Universal Dental observation
Teeth numbers may be required for dental activities of a prior request / claim. They are set in field Tooth no's which is visible only when the user selects Procedure Type = 6 – Dental code. If dental code requires teeth numbers, label Tooth no's becomes bold to indicate it is a mandatory field, otherwise, the label is regular.

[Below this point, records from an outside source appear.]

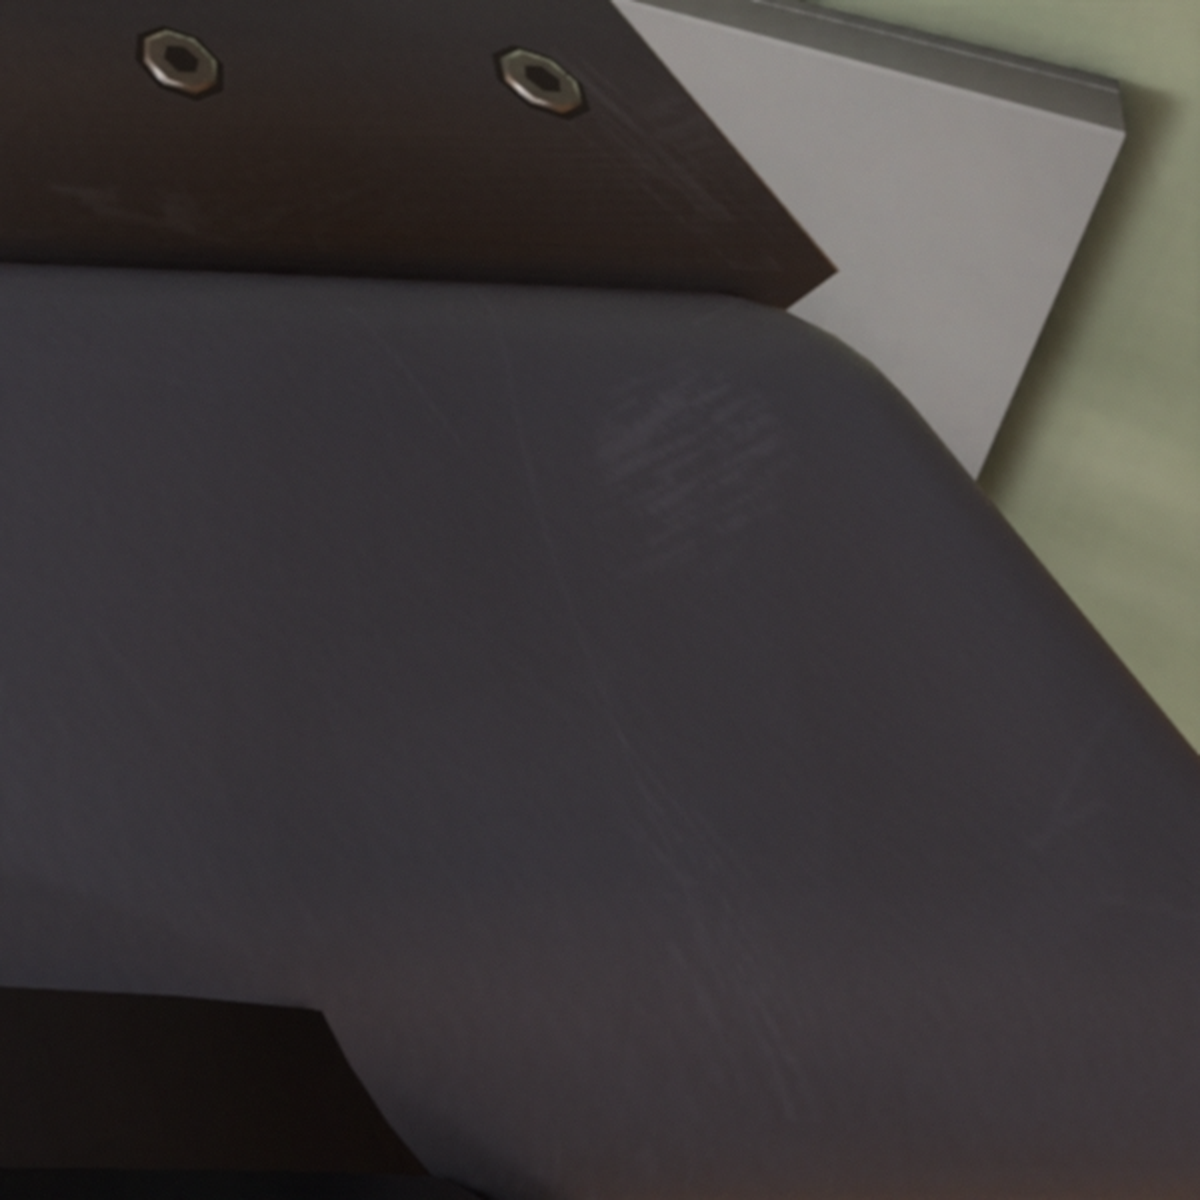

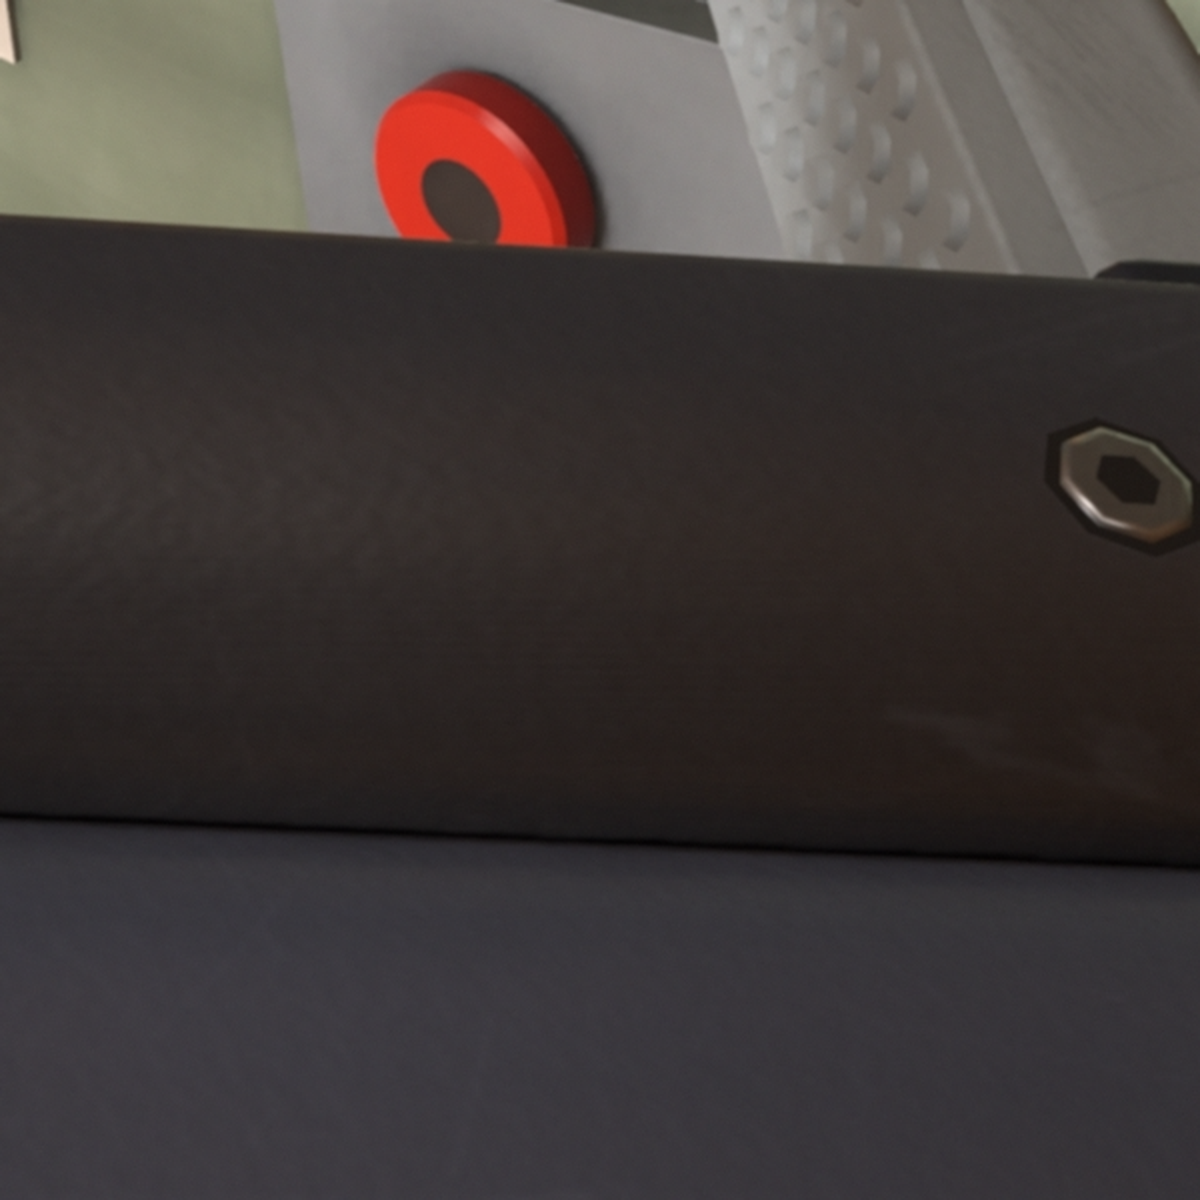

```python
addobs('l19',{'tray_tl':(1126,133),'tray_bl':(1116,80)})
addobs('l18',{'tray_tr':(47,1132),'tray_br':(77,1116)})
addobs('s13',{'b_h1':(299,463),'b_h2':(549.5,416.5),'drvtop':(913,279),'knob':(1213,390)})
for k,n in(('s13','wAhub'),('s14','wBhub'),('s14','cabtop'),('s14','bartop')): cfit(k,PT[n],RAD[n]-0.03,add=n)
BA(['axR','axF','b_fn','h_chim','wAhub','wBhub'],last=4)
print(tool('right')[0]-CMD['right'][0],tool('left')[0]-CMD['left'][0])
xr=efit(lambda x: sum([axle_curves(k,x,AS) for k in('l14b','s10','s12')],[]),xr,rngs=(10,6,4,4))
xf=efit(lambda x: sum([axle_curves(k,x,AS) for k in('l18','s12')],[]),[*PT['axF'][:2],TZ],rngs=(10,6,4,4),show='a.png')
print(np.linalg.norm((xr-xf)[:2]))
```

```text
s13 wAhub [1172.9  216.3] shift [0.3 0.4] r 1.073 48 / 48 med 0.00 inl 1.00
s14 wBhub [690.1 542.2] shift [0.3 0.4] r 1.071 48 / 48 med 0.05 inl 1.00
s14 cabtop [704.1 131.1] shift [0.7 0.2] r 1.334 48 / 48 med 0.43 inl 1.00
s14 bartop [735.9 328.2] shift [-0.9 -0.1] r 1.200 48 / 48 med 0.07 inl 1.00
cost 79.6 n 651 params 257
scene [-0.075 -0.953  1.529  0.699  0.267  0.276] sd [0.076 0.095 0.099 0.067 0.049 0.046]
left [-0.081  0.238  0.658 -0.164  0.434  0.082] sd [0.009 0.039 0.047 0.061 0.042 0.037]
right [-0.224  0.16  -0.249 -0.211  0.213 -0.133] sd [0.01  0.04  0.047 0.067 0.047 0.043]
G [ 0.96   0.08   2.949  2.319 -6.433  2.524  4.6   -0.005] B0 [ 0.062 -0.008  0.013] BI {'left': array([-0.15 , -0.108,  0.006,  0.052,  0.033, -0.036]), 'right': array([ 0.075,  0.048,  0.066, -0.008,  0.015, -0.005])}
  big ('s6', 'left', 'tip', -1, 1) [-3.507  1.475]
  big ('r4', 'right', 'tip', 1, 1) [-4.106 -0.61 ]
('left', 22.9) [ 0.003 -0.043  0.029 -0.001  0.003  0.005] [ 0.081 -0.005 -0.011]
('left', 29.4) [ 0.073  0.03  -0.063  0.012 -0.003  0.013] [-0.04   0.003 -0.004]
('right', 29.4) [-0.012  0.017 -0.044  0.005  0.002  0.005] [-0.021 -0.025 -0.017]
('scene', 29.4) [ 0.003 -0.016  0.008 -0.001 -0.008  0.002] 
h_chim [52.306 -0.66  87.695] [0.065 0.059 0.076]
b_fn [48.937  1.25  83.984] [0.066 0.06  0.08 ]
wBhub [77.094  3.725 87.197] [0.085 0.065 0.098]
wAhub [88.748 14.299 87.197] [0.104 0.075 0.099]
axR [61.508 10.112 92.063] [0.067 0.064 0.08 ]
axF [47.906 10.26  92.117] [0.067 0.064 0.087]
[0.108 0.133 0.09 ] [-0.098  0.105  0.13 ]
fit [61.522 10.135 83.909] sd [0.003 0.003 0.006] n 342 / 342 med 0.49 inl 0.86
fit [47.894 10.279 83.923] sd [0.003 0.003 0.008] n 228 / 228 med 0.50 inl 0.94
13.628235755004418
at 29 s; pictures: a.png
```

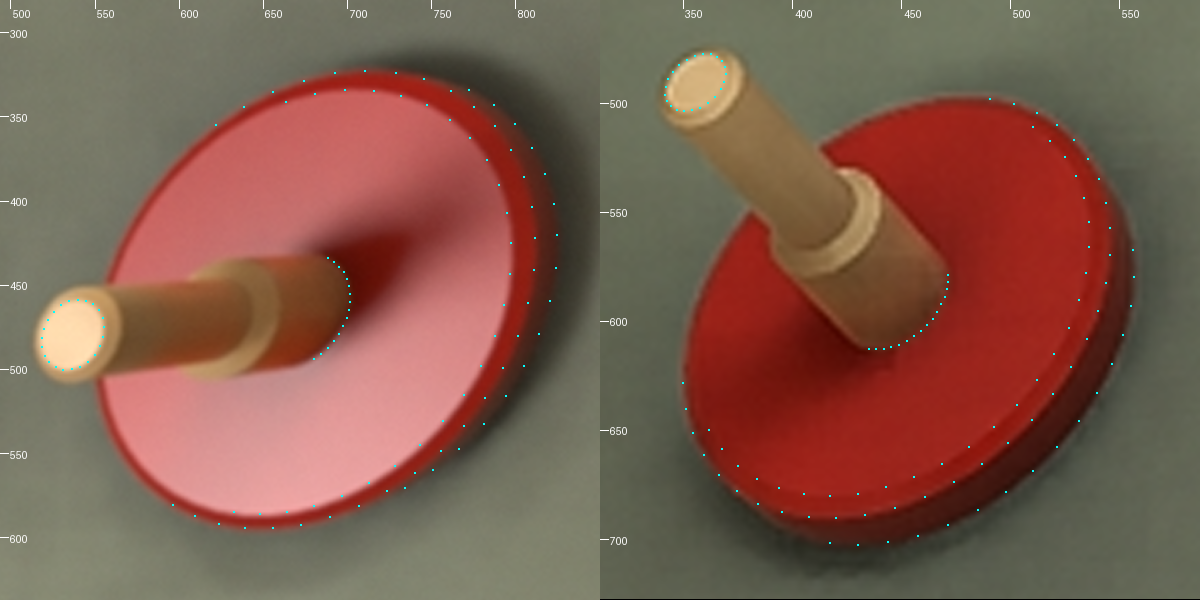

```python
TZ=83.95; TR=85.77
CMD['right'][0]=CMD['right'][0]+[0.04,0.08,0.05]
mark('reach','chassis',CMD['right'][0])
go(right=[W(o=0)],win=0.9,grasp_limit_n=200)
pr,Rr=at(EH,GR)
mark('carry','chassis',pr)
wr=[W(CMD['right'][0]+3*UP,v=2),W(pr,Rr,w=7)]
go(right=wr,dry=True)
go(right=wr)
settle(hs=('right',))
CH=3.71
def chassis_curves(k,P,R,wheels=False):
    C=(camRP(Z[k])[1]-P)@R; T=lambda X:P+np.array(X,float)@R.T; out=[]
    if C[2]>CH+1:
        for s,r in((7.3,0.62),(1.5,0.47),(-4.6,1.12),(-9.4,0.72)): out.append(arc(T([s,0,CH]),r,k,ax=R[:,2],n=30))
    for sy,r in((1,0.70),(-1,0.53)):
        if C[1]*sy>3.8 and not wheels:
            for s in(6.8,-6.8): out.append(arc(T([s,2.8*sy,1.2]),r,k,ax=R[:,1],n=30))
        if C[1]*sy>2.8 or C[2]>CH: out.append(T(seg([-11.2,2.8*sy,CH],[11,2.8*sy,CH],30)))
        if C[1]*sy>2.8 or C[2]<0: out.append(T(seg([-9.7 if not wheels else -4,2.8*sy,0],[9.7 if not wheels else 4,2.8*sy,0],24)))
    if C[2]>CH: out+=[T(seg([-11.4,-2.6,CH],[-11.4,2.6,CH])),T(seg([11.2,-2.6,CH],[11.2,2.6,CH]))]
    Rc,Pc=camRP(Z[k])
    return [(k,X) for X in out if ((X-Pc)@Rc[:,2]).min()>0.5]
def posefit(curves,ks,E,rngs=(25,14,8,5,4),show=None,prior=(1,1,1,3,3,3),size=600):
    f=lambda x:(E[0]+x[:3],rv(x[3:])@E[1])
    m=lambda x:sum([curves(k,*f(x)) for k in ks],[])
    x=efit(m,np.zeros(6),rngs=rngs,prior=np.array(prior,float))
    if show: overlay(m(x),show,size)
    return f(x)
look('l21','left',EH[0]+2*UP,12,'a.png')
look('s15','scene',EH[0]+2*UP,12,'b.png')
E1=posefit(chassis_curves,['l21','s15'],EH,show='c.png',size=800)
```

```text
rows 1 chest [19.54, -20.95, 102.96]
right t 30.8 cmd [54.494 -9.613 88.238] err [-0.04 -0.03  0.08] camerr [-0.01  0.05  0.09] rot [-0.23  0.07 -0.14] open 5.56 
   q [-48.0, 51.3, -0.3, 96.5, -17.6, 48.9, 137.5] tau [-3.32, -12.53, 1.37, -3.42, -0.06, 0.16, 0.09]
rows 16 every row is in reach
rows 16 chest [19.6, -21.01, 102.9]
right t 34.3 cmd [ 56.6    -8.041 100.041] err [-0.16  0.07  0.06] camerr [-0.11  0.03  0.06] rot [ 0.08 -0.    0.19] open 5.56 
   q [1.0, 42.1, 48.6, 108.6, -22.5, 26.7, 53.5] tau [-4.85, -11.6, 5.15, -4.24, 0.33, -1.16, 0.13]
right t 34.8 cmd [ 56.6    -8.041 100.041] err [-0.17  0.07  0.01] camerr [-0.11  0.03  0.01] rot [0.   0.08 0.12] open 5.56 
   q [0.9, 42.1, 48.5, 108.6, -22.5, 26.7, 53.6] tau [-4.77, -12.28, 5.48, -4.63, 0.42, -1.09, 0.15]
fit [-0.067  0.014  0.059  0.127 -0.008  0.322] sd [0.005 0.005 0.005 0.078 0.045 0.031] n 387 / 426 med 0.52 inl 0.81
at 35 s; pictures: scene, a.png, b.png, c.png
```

The user can specify one or several teeth numbers from the list below separating them with comma. The numbers may not be repeated.
PRIMARY DENTITION | ||
Tooth name | Tooth no. | Supernumerary tooth no. |
Upper right second molar | A | AS |
Upper right first molar | B | BS |
Upper right canine | C | CS |
Upper right lateral incisor | D | DS |
Upper right central incisor | E | ES |
Upper left central incisor | F | FS |
Upper left lateral incisor | G | GS |
Upper left canine | H | HS |
Upper left first molar | I | IS |
Upper left second molar | J | JS |
Lower left second molar | K | KS |
Lower left first molar | L | LS |
Lower left canine | M | MS |
Lower left lateral incisor | N | NS |
Lower left central incisor | O | OS |
Lower right central incisor | P | PS |
Lower right lateral incisor | Q | QS |
Lower right canine | R | RS |
Lower right first molar | S | SS |
Lower right second molar | T | TS |
PERMANENT DENTITION | ||
Tooth name | Tooth no. | Supernumerary tooth no. |
Upper right third molar | 1 | 51 |
Upper right second molar | 2 | 52 |
Upper right first molar | 3 | 53 |
Upper right second premolar | 4 | 54 |
Upper right first premolar | 5 | 55 |
Upper right canine | 6 | 56 |
Upper right lateral incisor | 7 | 57 |
Upper right central incisor | 8 | 58 |
Upper left central incisor | 9 | 59 |
Upper left lateral incisor | 10 | 60 |
Upper left canine | 11 | 61 |
Upper left first premolar | 12 | 62 |
Upper left second premolar | 13 | 63 |
Upper left first molar | 14 | 64 |
Upper left second molar | 15 | 65 |
Upper left third molar | 16 | 66 |
Lower left third molar | 17 | 67 |
Lower left second molar | 18 | 68 |
Lower left first molar | 19 | 69 |
Lower left second premolar | 20 | 70 |
Lower left first premolar | 21 | 71 |
Lower left canine | 22 | 72 |
Lower left lateral incisor | 23 | 73 |
Lower left central incisor | 24 | 74 |
Lower right central incisor | 25 | 75 |
Lower right lateral incisor | 26 | 76 |
Lower right canine | 27 | 77 |
Lower right first premolar | 28 | 78 |
Lower right second premolar | 29 | 79 |
Lower right first molar | 30 | 80 |
Lower right second molar | 31 | 81 |
Lower right third molar | 32 | 82 |
Note: teeth numbers are saved in Observations part of the transaction sent to Post Office.
Step 1. Click New Prior Request .
Electronic Prior Request - Authorization form opens. Patient Details tab is active.
Step 2. Go to Procedure Details tab, set:
- Type = 6 – Dental code;
- Procedure = 23115.
Tooth no's field appears. The label is bold – at least one tooth number is required.
Step 3. Enter the necessary teeth with a comma: S,T.